谢恩的活动并不繁琐,但该有的规矩和礼仪,锦盈早在之前被突击补了一整日,她的表现倒也还算及格。
皇帝是在起居的南宫偏殿接待了他们三人,但其实也就是简单一个流程,三人跪拜陈述皇家天恩。
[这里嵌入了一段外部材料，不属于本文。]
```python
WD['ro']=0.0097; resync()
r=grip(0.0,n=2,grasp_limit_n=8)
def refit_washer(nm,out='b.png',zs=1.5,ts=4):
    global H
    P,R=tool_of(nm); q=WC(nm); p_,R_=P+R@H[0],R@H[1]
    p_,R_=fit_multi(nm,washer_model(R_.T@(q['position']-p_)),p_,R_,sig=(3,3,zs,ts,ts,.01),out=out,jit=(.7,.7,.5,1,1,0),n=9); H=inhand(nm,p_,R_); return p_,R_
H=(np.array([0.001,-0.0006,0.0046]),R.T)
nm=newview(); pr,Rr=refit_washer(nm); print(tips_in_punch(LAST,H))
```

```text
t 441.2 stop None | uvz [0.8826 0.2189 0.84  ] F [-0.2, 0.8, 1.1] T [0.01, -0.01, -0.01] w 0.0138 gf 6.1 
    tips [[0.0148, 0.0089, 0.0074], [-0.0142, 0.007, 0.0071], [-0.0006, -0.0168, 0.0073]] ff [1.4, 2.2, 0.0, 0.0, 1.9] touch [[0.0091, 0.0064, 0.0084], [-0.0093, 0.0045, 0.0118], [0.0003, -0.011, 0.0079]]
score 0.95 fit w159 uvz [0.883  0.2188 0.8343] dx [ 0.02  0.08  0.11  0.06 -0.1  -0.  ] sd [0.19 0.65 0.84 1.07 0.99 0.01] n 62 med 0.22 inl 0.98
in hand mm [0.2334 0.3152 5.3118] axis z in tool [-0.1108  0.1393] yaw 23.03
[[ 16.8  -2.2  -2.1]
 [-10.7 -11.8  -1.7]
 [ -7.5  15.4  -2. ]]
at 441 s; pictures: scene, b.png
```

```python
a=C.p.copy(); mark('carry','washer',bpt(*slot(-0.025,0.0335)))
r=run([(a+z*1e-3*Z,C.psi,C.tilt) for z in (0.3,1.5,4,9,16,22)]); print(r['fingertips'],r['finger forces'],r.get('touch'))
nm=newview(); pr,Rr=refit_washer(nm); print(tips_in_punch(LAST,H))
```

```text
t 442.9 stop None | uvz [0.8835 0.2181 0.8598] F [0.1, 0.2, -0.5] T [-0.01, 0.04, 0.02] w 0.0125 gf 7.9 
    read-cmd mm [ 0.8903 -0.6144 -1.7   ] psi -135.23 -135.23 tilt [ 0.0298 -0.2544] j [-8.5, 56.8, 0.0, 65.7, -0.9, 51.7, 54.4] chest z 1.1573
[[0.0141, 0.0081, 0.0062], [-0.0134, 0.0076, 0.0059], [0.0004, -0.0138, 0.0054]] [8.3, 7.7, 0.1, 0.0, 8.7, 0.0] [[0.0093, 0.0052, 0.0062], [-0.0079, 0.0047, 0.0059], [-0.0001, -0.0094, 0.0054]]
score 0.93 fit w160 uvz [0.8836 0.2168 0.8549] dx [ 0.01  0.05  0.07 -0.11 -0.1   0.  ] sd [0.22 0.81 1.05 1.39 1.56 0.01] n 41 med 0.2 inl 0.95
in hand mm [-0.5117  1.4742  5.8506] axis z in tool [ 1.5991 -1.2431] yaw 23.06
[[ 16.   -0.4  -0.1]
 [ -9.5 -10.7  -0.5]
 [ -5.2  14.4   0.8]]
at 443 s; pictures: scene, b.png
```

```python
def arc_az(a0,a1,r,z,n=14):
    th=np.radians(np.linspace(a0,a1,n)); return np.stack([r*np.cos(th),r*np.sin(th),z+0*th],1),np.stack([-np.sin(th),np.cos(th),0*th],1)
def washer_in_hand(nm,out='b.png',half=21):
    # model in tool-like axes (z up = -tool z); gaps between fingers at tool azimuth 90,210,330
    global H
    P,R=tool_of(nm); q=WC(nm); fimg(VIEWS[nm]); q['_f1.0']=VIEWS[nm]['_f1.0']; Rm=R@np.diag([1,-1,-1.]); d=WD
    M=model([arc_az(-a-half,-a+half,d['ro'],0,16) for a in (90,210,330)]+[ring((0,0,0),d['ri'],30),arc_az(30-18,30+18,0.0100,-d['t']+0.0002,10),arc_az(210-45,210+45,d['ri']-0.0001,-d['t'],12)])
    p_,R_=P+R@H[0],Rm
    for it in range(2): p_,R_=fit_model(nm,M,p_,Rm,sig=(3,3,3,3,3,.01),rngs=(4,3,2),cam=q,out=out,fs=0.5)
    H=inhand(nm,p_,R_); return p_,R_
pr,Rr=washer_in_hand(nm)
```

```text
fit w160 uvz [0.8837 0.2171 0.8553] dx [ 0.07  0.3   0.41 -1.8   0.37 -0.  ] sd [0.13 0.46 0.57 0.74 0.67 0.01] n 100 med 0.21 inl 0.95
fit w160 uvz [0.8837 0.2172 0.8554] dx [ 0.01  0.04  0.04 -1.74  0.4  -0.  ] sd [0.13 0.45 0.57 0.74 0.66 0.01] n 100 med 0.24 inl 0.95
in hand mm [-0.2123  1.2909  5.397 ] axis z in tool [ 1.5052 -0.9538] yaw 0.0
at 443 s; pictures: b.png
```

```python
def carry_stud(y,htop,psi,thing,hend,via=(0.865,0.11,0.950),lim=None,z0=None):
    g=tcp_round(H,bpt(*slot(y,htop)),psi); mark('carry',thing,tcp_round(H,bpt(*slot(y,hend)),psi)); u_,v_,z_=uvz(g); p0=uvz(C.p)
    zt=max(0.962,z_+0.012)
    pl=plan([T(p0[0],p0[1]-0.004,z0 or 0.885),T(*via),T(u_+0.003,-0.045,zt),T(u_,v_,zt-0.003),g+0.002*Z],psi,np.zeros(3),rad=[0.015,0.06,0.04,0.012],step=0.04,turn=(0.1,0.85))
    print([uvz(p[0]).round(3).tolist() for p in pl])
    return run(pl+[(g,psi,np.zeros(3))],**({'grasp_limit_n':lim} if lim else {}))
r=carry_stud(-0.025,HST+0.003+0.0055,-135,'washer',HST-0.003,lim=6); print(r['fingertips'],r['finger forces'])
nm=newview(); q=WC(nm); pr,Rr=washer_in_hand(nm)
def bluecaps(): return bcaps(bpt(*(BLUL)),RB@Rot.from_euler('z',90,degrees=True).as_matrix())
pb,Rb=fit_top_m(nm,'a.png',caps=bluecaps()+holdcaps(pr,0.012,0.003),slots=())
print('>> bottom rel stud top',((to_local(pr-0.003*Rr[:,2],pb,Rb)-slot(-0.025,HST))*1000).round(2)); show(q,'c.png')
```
隔得太远,锦盈又不敢抬头细瞅,只匆匆注视了大约两秒,深觉这皇帝担得起‘天圆地阔’四个字,说真的,也只能算是周正,离俊秀和清雅实在相距甚远。
唐老爹哽咽俯跪,皇帝亲自上前相扶,又推心置腹说了什么‘爱卿忠君当为不谄之功臣’‘天地和则万物生,君臣和则国家平’之类的激励言辞,唐老爹顺势再拜,并言及什么‘官职相序,君臣相正,国之为肥’的云云,这场君臣互为知己吹嘘的大戏,就持续了一柱香的功夫,导致唐氏女眷谢恩的程序被严重压缩,锦盈只跟在小林氏后头匆匆磕了个头,便跟着她被带到了皇后所在的碧华宫拜谒国母。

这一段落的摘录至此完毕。